Do not praise too early...
Looking at the dates, he was perhaps in the camp in Bonn-Hardthöhe/Hardtberg), which was freed on the 8th. This camp was much bigger with ten-thousands of POWs. The area was later (1955)used for the German Department of Defense. There is also a memorial stone:
Secretary of defense inaugurating memorial stone
The next POW camp to Siegburg was in Rösrath: Stalag VI G Arb-Kdo 281. Concededly this camp was freed not on 8 but on 12 April 1945, by taskforce Delnore of the 46th Tank Battalion,
Christoph
Christoph,
The camp at Bonn-Hardthöhe/Hardtberg was liberated by the 1st Infantry Division between 7 and 10 March 1945, not April. This action eliminated German resistance west of the Rhine in the First Army area of operations.
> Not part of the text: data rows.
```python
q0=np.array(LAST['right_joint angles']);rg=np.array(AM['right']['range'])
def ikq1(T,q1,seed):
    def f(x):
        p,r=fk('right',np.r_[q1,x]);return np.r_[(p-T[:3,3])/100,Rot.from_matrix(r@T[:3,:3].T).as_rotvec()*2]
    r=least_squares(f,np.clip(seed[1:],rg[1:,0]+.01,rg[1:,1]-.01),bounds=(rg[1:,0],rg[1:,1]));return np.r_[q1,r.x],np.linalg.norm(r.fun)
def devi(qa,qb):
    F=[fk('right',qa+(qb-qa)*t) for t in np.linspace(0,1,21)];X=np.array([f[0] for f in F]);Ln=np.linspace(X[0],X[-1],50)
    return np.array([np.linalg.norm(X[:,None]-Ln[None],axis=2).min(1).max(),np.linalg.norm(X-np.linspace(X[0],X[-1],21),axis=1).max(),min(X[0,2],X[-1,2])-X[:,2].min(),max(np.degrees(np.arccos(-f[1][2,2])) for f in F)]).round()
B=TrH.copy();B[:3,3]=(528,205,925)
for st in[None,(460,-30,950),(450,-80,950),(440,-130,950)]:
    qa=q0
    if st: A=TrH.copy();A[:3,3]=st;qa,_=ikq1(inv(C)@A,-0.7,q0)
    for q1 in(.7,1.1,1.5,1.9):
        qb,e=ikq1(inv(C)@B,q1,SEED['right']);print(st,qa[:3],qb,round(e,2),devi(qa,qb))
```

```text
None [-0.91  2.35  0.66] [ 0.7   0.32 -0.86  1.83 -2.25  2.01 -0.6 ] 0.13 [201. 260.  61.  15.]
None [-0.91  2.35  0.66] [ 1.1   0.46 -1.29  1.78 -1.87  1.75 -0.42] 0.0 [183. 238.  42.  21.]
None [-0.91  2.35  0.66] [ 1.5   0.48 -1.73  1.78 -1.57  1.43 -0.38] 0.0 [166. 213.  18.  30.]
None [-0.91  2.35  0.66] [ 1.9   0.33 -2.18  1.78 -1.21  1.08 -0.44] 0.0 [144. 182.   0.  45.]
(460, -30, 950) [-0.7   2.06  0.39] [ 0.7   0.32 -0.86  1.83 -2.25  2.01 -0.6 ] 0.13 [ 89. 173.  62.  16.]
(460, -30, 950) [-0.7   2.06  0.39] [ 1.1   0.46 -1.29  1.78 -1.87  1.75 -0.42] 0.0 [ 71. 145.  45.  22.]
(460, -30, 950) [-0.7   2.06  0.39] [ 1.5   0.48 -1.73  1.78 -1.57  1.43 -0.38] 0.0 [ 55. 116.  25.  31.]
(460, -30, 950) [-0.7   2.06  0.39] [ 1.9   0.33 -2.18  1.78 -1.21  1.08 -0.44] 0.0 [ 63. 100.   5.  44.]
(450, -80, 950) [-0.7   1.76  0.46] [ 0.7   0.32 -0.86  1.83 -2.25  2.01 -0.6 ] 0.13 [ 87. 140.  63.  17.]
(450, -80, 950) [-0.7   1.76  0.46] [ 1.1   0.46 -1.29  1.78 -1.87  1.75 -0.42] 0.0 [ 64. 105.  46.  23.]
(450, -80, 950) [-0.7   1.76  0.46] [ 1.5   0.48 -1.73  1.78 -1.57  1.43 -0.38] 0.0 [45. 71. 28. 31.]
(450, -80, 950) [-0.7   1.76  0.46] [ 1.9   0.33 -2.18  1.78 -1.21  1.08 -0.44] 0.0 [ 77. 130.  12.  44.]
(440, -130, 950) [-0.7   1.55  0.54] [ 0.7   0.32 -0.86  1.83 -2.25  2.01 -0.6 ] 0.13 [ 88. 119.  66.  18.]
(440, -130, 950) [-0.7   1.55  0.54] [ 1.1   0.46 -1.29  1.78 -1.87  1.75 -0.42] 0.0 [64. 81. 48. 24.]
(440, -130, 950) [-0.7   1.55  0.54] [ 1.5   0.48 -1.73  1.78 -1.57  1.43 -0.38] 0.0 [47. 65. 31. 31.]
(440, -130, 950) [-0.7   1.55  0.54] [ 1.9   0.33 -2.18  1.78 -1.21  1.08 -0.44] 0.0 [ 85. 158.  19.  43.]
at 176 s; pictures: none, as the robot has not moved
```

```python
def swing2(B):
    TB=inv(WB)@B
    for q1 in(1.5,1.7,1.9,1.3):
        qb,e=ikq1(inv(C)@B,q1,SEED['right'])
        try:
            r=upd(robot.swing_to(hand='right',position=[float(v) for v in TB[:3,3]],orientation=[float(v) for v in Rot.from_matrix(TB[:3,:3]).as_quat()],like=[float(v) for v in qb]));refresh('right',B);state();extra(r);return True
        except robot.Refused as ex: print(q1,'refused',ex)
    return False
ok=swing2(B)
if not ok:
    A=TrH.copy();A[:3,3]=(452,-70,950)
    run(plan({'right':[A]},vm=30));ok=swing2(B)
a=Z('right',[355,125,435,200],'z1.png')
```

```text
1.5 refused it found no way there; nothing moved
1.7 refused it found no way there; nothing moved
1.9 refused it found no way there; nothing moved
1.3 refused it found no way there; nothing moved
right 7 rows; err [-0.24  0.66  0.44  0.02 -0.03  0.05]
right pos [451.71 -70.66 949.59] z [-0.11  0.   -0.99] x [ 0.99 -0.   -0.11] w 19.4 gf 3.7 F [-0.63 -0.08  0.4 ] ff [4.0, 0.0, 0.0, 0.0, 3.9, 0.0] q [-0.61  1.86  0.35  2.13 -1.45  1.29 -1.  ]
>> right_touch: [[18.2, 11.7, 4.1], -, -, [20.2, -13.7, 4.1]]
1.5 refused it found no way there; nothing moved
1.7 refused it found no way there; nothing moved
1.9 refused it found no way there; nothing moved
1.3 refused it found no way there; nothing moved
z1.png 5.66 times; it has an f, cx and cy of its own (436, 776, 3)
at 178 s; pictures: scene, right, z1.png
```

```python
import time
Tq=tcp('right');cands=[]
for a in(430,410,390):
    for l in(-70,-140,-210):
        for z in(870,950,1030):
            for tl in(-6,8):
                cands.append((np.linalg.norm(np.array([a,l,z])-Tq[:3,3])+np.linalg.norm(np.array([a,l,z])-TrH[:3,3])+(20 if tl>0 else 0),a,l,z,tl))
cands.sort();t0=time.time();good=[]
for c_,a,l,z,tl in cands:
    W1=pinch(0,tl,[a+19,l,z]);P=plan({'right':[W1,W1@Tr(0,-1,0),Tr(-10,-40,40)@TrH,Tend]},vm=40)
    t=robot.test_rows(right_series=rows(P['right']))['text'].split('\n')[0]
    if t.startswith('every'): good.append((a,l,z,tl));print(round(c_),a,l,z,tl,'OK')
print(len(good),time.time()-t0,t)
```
The 46th Tank Battalion was organic to the 13th Armored Division. Any task force of an armored division was made up of the combined arms. To clairfy, this means the liberators of Rösrath: Stalag VI G Arb-Kdo 281 included units of the division other than the 46th Tank Battalion. Any attempt to determine the specifics of the liberation would require an examination of the reports and journals of those units, as well as the 46th Tank Battalion, and the combat command to which it was attached. Since CCB was refitting and reorganizing in the Dunnwald area on 11-12 April, the liberating parent unit was most likely CCA.